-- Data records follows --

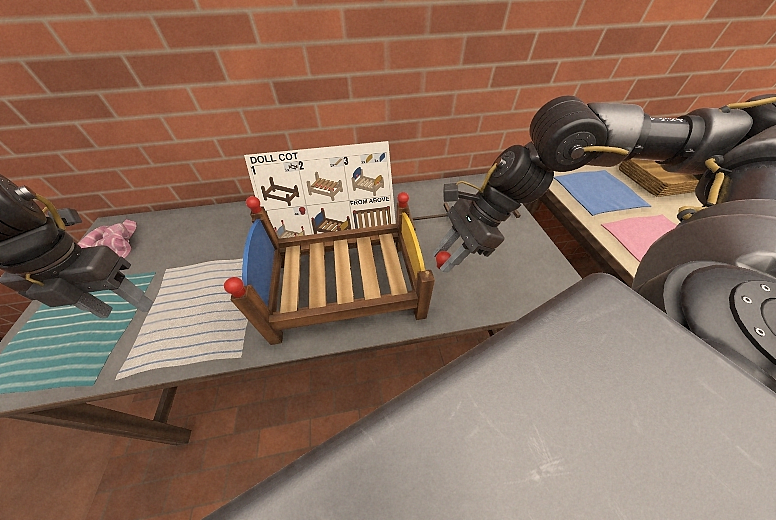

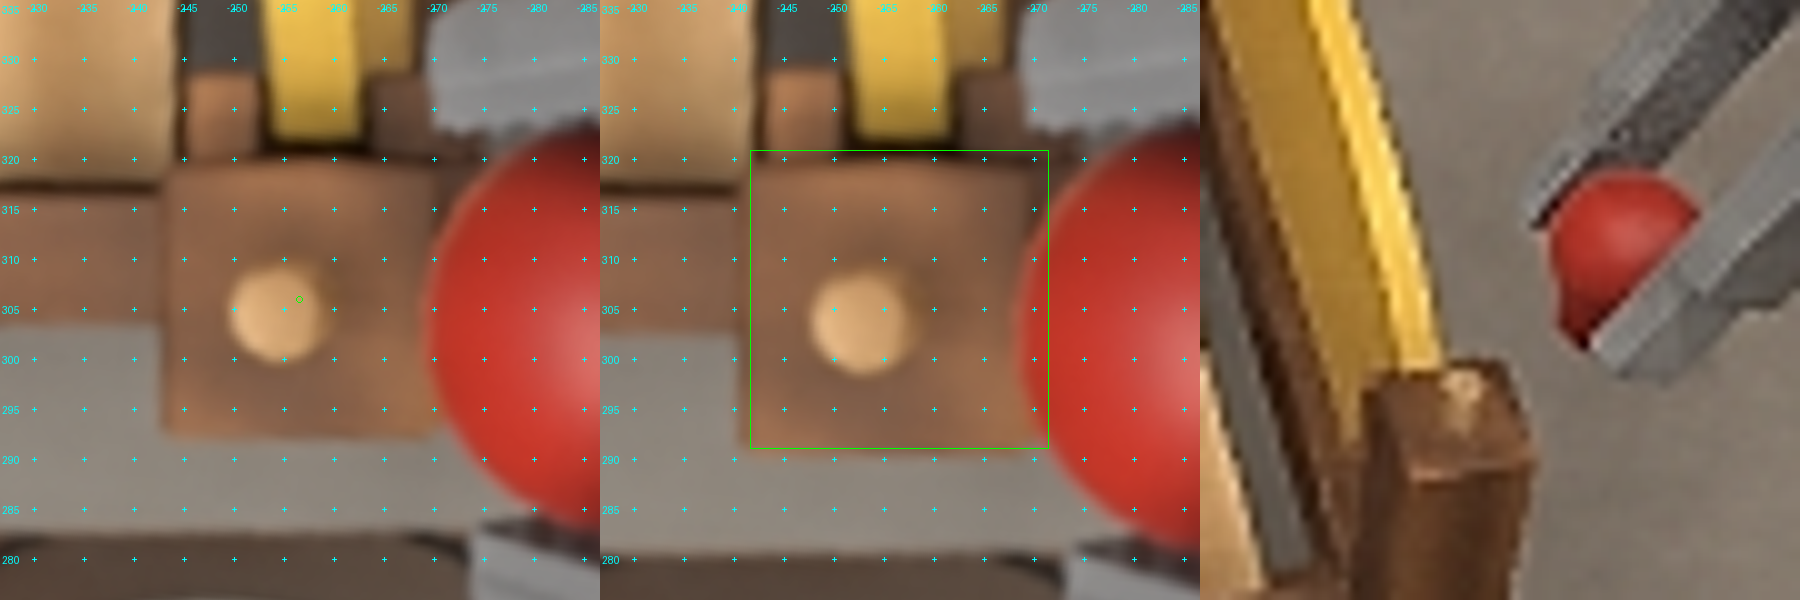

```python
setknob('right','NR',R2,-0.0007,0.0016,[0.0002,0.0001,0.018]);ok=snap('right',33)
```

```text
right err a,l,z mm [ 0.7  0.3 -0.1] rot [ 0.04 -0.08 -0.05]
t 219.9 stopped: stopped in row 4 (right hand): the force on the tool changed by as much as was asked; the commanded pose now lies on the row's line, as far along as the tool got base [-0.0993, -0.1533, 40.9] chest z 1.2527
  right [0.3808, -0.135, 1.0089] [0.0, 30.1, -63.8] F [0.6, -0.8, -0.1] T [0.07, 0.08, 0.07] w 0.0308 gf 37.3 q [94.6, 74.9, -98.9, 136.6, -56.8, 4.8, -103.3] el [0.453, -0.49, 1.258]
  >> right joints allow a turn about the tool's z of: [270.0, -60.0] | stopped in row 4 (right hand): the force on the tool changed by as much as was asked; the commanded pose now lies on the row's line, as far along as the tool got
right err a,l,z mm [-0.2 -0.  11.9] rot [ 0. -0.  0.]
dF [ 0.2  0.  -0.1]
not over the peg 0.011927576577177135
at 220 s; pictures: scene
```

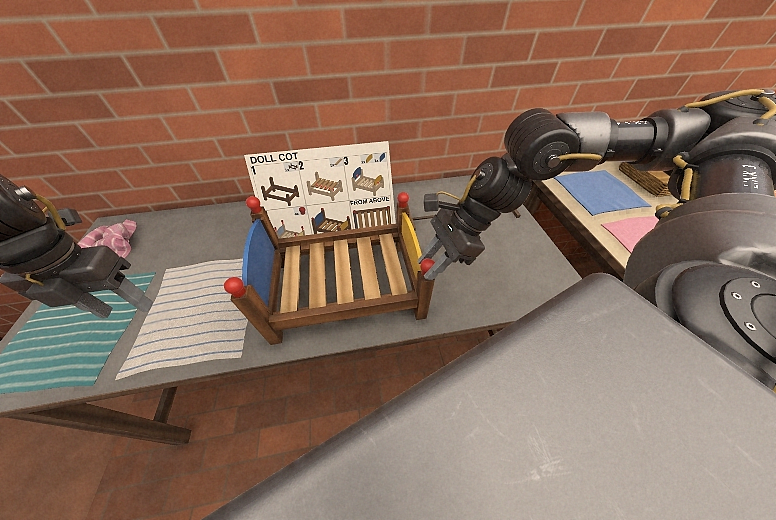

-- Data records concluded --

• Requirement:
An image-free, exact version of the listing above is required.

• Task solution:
```python
setknob('right','NR',R2,-0.0007,0.0016,[0.0002,0.0001,0.018]);ok=snap('right',33)
```

```text
right err a,l,z mm [ 0.7  0.3 -0.1] rot [ 0.04 -0.08 -0.05]
t 219.9 stopped: stopped in row 4 (right hand): the force on the tool changed by as much as was asked; the commanded pose now lies on the row's line, as far along as the tool got base [-0.0993, -0.1533, 40.9] chest z 1.2527
  right [0.3808, -0.135, 1.0089] [0.0, 30.1, -63.8] F [0.6, -0.8, -0.1] T [0.07, 0.08, 0.07] w 0.0308 gf 37.3 q [94.6, 74.9, -98.9, 136.6, -56.8, 4.8, -103.3] el [0.453, -0.49, 1.258]
  >> right joints allow a turn about the tool's z of: [270.0, -60.0] | stopped in row 4 (right hand): the force on the tool changed by as much as was asked; the commanded pose now lies on the row's line, as far along as the tool got
right err a,l,z mm [-0.2 -0.  11.9] rot [ 0. -0.  0.]
dF [ 0.2  0.  -0.1]
not over the peg 0.011927576577177135
at 220 s; pictures: scene
```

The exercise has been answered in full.